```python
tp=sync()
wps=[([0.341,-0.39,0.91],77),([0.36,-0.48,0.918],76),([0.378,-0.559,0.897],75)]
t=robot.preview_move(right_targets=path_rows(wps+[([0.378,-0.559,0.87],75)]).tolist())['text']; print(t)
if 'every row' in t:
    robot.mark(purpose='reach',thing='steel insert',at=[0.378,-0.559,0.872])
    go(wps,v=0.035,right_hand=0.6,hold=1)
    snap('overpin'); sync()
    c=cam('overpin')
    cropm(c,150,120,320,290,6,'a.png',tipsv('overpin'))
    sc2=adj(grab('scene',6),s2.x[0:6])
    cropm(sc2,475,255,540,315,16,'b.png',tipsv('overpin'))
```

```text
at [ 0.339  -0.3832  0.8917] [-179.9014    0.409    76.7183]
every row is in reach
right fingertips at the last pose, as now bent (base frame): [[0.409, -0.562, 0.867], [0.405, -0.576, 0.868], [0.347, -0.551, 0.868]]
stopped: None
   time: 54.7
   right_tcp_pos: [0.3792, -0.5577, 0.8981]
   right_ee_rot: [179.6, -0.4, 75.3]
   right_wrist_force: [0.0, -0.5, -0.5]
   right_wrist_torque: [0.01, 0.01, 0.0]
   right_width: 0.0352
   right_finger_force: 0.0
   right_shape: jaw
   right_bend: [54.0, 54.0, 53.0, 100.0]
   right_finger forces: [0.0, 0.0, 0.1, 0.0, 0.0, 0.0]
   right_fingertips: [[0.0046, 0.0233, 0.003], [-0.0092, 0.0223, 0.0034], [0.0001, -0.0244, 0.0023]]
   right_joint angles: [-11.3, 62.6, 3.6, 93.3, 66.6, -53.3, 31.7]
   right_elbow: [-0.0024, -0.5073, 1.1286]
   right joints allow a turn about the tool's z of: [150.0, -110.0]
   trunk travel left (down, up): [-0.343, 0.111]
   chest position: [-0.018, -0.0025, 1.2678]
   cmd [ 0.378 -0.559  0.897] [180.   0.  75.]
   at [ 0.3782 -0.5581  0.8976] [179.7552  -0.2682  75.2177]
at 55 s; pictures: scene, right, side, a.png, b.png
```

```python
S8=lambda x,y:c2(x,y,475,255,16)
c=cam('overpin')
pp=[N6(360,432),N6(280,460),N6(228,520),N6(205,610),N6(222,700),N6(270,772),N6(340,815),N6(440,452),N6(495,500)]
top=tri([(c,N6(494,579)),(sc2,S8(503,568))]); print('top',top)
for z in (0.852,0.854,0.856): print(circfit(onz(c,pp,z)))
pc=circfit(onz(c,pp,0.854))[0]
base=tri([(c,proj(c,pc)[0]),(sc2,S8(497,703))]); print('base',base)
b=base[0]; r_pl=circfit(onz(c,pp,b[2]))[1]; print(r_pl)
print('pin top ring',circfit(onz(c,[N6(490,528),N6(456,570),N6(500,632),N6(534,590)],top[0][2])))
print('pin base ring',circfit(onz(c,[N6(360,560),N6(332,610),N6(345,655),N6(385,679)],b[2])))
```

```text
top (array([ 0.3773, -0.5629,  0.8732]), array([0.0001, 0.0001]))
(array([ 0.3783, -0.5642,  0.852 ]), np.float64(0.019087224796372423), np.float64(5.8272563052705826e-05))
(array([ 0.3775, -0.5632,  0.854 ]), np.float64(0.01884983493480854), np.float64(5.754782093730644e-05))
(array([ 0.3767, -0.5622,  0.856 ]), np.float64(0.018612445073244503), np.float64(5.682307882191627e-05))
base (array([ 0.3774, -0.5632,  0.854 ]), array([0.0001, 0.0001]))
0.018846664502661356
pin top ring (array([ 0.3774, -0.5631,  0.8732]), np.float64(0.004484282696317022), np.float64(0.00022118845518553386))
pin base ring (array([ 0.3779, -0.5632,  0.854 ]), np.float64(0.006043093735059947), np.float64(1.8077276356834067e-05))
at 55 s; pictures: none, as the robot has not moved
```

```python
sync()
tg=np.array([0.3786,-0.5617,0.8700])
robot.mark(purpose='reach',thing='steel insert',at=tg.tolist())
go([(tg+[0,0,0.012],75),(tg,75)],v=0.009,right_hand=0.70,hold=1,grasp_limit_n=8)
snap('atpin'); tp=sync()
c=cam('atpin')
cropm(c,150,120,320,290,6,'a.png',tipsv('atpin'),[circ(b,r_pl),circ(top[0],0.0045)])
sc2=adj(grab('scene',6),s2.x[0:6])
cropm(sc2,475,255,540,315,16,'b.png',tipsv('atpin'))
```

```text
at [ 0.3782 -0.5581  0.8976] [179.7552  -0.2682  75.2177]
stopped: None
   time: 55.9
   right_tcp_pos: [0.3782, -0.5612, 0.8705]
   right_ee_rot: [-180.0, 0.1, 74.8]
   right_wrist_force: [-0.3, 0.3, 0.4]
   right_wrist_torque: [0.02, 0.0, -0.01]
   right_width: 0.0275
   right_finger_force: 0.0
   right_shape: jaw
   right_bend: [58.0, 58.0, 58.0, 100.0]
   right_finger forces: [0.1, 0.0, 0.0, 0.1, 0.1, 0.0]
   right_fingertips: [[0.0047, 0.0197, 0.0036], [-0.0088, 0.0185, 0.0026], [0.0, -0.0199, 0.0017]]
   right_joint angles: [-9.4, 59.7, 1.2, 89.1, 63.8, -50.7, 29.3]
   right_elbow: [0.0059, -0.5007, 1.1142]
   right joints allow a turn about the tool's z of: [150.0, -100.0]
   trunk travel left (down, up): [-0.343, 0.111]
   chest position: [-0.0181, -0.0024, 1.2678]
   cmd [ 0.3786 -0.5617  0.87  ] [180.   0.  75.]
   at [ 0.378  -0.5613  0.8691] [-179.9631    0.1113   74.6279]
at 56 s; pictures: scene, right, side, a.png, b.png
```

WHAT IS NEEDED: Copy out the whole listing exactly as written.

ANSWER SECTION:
```python
tp=sync()
wps=[([0.341,-0.39,0.91],77),([0.36,-0.48,0.918],76),([0.378,-0.559,0.897],75)]
t=robot.preview_move(right_targets=path_rows(wps+[([0.378,-0.559,0.87],75)]).tolist())['text']; print(t)
if 'every row' in t:
    robot.mark(purpose='reach',thing='steel insert',at=[0.378,-0.559,0.872])
    go(wps,v=0.035,right_hand=0.6,hold=1)
    snap('overpin'); sync()
    c=cam('overpin')
    cropm(c,150,120,320,290,6,'a.png',tipsv('overpin'))
    sc2=adj(grab('scene',6),s2.x[0:6])
    cropm(sc2,475,255,540,315,16,'b.png',tipsv('overpin'))
```

```text
at [ 0.339  -0.3832  0.8917] [-179.9014    0.409    76.7183]
every row is in reach
right fingertips at the last pose, as now bent (base frame): [[0.409, -0.562, 0.867], [0.405, -0.576, 0.868], [0.347, -0.551, 0.868]]
stopped: None
   time: 54.7
   right_tcp_pos: [0.3792, -0.5577, 0.8981]
   right_ee_rot: [179.6, -0.4, 75.3]
   right_wrist_force: [0.0, -0.5, -0.5]
   right_wrist_torque: [0.01, 0.01, 0.0]
   right_width: 0.0352
   right_finger_force: 0.0
   right_shape: jaw
   right_bend: [54.0, 54.0, 53.0, 100.0]
   right_finger forces: [0.0, 0.0, 0.1, 0.0, 0.0, 0.0]
   right_fingertips: [[0.0046, 0.0233, 0.003], [-0.0092, 0.0223, 0.0034], [0.0001, -0.0244, 0.0023]]
   right_joint angles: [-11.3, 62.6, 3.6, 93.3, 66.6, -53.3, 31.7]
   right_elbow: [-0.0024, -0.5073, 1.1286]
   right joints allow a turn about the tool's z of: [150.0, -110.0]
   trunk travel left (down, up): [-0.343, 0.111]
   chest position: [-0.018, -0.0025, 1.2678]
   cmd [ 0.378 -0.559  0.897] [180.   0.  75.]
   at [ 0.3782 -0.5581  0.8976] [179.7552  -0.2682  75.2177]
at 55 s; pictures: scene, right, side, a.png, b.png
```

```python
S8=lambda x,y:c2(x,y,475,255,16)
c=cam('overpin')
pp=[N6(360,432),N6(280,460),N6(228,520),N6(205,610),N6(222,700),N6(270,772),N6(340,815),N6(440,452),N6(495,500)]
top=tri([(c,N6(494,579)),(sc2,S8(503,568))]); print('top',top)
for z in (0.852,0.854,0.856): print(circfit(onz(c,pp,z)))
pc=circfit(onz(c,pp,0.854))[0]
base=tri([(c,proj(c,pc)[0]),(sc2,S8(497,703))]); print('base',base)
b=base[0]; r_pl=circfit(onz(c,pp,b[2]))[1]; print(r_pl)
print('pin top ring',circfit(onz(c,[N6(490,528),N6(456,570),N6(500,632),N6(534,590)],top[0][2])))
print('pin base ring',circfit(onz(c,[N6(360,560),N6(332,610),N6(345,655),N6(385,679)],b[2])))
```

```text
top (array([ 0.3773, -0.5629,  0.8732]), array([0.0001, 0.0001]))
(array([ 0.3783, -0.5642,  0.852 ]), np.float64(0.019087224796372423), np.float64(5.8272563052705826e-05))
(array([ 0.3775, -0.5632,  0.854 ]), np.float64(0.01884983493480854), np.float64(5.754782093730644e-05))
(array([ 0.3767, -0.5622,  0.856 ]), np.float64(0.018612445073244503), np.float64(5.682307882191627e-05))
base (array([ 0.3774, -0.5632,  0.854 ]), array([0.0001, 0.0001]))
0.018846664502661356
pin top ring (array([ 0.3774, -0.5631,  0.8732]), np.float64(0.004484282696317022), np.float64(0.00022118845518553386))
pin base ring (array([ 0.3779, -0.5632,  0.854 ]), np.float64(0.006043093735059947), np.float64(1.8077276356834067e-05))
at 55 s; pictures: none, as the robot has not moved
```

```python
sync()
tg=np.array([0.3786,-0.5617,0.8700])
robot.mark(purpose='reach',thing='steel insert',at=tg.tolist())
go([(tg+[0,0,0.012],75),(tg,75)],v=0.009,right_hand=0.70,hold=1,grasp_limit_n=8)
snap('atpin'); tp=sync()
c=cam('atpin')
cropm(c,150,120,320,290,6,'a.png',tipsv('atpin'),[circ(b,r_pl),circ(top[0],0.0045)])
sc2=adj(grab('scene',6),s2.x[0:6])
cropm(sc2,475,255,540,315,16,'b.png',tipsv('atpin'))
```

```text
at [ 0.3782 -0.5581  0.8976] [179.7552  -0.2682  75.2177]
stopped: None
   time: 55.9
   right_tcp_pos: [0.3782, -0.5612, 0.8705]
   right_ee_rot: [-180.0, 0.1, 74.8]
   right_wrist_force: [-0.3, 0.3, 0.4]
   right_wrist_torque: [0.02, 0.0, -0.01]
   right_width: 0.0275
   right_finger_force: 0.0
   right_shape: jaw
   right_bend: [58.0, 58.0, 58.0, 100.0]
   right_finger forces: [0.1, 0.0, 0.0, 0.1, 0.1, 0.0]
   right_fingertips: [[0.0047, 0.0197, 0.0036], [-0.0088, 0.0185, 0.0026], [0.0, -0.0199, 0.0017]]
   right_joint angles: [-9.4, 59.7, 1.2, 89.1, 63.8, -50.7, 29.3]
   right_elbow: [0.0059, -0.5007, 1.1142]
   right joints allow a turn about the tool's z of: [150.0, -100.0]
   trunk travel left (down, up): [-0.343, 0.111]
   chest position: [-0.0181, -0.0024, 1.2678]
   cmd [ 0.3786 -0.5617  0.87  ] [180.   0.  75.]
   at [ 0.378  -0.5613  0.8691] [-179.9631    0.1113   74.6279]
at 56 s; pictures: scene, right, side, a.png, b.png
```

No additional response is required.